Here is the answer. When you run inv in matlab for a sparse matrix, matlab check different properties of the matrix to optimize the calculation. For a sparse diagonal matrix, you can run the followin code to see what is matlab doing
n = 10000;
a = diag(1:n);
a = sparse(a);
I = speye(n,n);
spparms('spumoni',1);
ainv = inv(a);
spparms('spumoni',0);
Matlab will print the following:
sp\: bandwidth = 0+1+0.
sp\: is A diagonal? yes.
sp\: do a diagonal solve.
So matlab is inverting only the diagonal.
How does Scipy invert the matrix??
Here we have the code:
...
from scipy.sparse.linalg import spsolve
...
def inv(A):
"""
Some comments...
"""
I = speye(A.shape[0], A.shape[1], dtype=A.dtype, format=A.format)
Ainv = spsolve(A, I)
return Ainv
and spsolve
# Cover the case where b is also a matrix
Afactsolve = factorized(A)
tempj = empty(M, dtype=int)
x = A.__class__(b.shape)
for j in range(b.shape[1]):
xj = Afactsolve(squeeze(b[:, j].toarray()))
w = where(xj != 0.0)[0]
tempj.fill(j)
x = x + A.__class__((xj[w], (w, tempj[:len(w)])),
shape=b.shape, dtype=A.dtype)
i.e., scipy factorize A and then solve a set of linear systems where the right hand sides are the coordinate vectors (forming the identity matrix).
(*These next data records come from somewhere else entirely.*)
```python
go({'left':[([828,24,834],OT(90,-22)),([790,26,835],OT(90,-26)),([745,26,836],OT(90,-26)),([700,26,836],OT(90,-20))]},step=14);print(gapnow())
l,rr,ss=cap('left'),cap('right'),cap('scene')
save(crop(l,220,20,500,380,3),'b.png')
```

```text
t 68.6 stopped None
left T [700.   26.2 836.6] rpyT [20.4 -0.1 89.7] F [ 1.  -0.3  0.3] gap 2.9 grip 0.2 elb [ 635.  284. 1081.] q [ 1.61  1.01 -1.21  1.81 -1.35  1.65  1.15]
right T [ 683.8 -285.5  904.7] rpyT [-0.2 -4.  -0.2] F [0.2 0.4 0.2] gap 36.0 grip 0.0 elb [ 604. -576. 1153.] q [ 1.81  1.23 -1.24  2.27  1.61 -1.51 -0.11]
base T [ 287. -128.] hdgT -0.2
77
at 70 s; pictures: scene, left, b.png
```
Ordering all the solutions in a matrix we obtain the inverse of the initial matrix.
If matlab is taken advantage of the diagonal structure of the matrix, but scipy is not (of course scipy is also using the structure of the matrix, but in a less efficient way, at least for the example), matlab should be much faster.
EDIT
To be sure, as #P.Escondido propossed, we will try a minor modification in matrix A, to trace the matlab procedure when the matrix is not diagonal:
n = 10000; a = diag(1:n); a = sparse(a); ainv = sparse(n,n);
spparms('spumoni',1);
a(100,10) = 500; a(10,1000) = 200;
ainv = inv(a);
spparms('spumoni',0);
It prints out the following:
sp\: bandwidth = 90+1+990.
sp\: is A diagonal? no.
sp\: is band density (0.00) > bandden (0.50) to try banded solver? no.
sp\: is A triangular? no.
sp\: is A morally triangular? yes.
sp\: permute and solve.
sp\: sprealloc in sptsolve: 10000 10000 10000 15001
How about splu(), it's faster but need a dense array and return dense array:
Create a random matrix:
import numpy as np
import time
import scipy.sparse as sps
import scipy.sparse.linalg as spsl
from numpy.random import randint
N = 1000
i = np.arange(N)
j = np.arange(N)
v = np.ones(N)
i2 = randint(0, N, N)
j2 = randint(0, N, N)
v2 = np.random.rand(N)
i = np.concatenate((i, i2))
j = np.concatenate((j, j2))
v = np.concatenate((v, v2))
A = sps.coo_matrix((v, (i, j)))
A = A.tocsc()
%time B = spsl.inv(A)
calculate inverse matrix by splu():
%%time
lu = spsl.splu(A)
eye = np.eye(N)
B2 = lu.solve(eye)
check the result:
np.allclose(B.todense(), B2.T)
Here is the %time output:
inv: 2.39 s
splv: 193 ms
You are witholding crucial information from your software: the fact that the matrix is diagonal makes it super easy to invert: you simply invert each element of its diagonal:
P = np.diag(range(1,10000))
A = np.diag(1.0/np.arange(1,10000))
Of course, this is only valid for diagonal matrices...
If you try with that the result will be better:
import numpy as np
import time
import scipy.sparse as sps
import scipy.sparse.linalg as spsl
P = np.diag(range(1,10000))
P_sps = sps.coo_matrix(P)
startTime = time.time()
A = spsl.inv(P_sps)
runningTime = (time.time()-startTime)/60
print "The script was running for %f minutes" % runningTime
Now you can compare with your matlab script.